Why ‘Swim Spa Cost’ is Overrated
Swimming is the ultimate in relaxation, and yet the cost of a swim has increased exponentially in the last decade.
And, according to a new study, it might be time to reconsider the idea that it’s the most important activity for your health.
A new study conducted by researchers at the University of Michigan and the National Institute of Diabetes and Digestive and Kidney Diseases, finds that there is a correlation between the number of swimmers in a family and their risk of type 2 diabetes.
“There’s been a lot of interest in the association between swimming and type 2, but the relationship is not clear-cut,” says David J. Weisberg, the study’s lead author.
“This study provides evidence that the association may be greater than previously thought.”
“We are talking about more than 50 million Americans who go to the pool every week,” Dr. Weishberg told CNN.
“So there are more than 5 million Americans, worldwide, that have diabetes.”
The study looked at data from over 12,000 participants in the United States, Canada, the United Kingdom, the Netherlands, Australia, and Germany. “
What this study shows is that even when you reduce the number [of swimmers], the risk of diabetes increases.”
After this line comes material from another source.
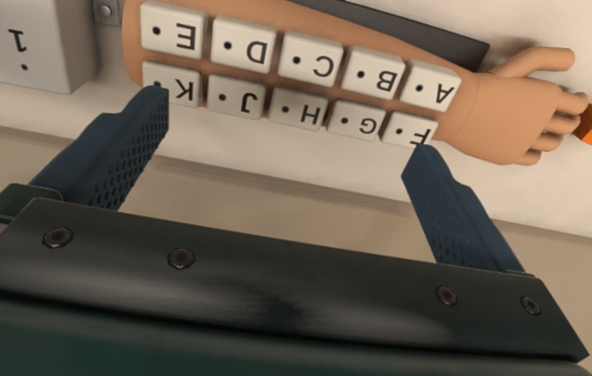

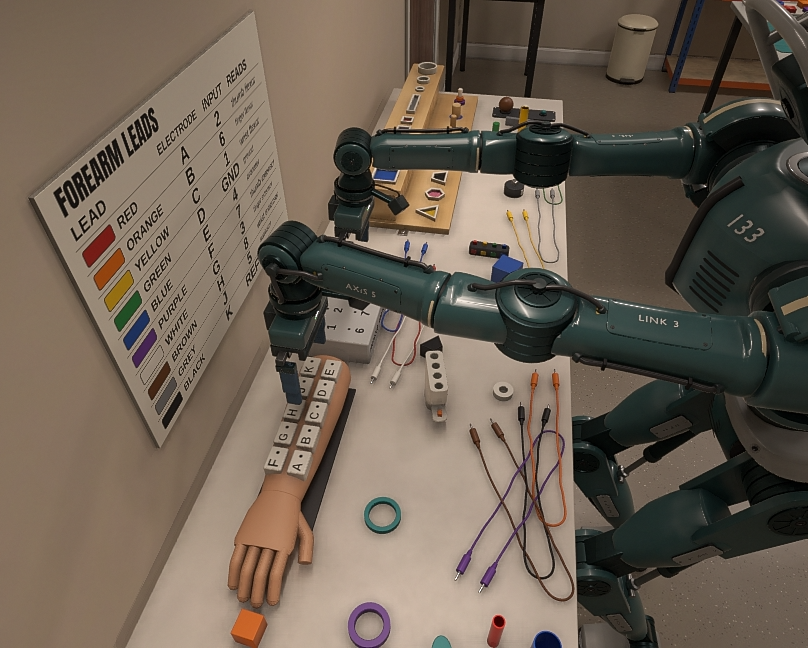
The study looked at data from over 12,000 participants in the United States, Canada, the United Kingdom, the Netherlands, Australia, and Germany.
Each participant was asked to complete a questionnaire detailing their swimming history, and the researchers then used regression analysis to find a causal relationship between the swimmer’s number of swimming sessions and the risk.
Swimming was measured as a time spent at a pool.
Swimmers were asked about the number and type of times they spent at each pool.
The researchers then calculated a total of the total time spent swimming.
For example, a swimmer that spent more than two hours at a swimming pool every weekend would have a lifetime risk of developing type 1 diabetes of about 2.5%.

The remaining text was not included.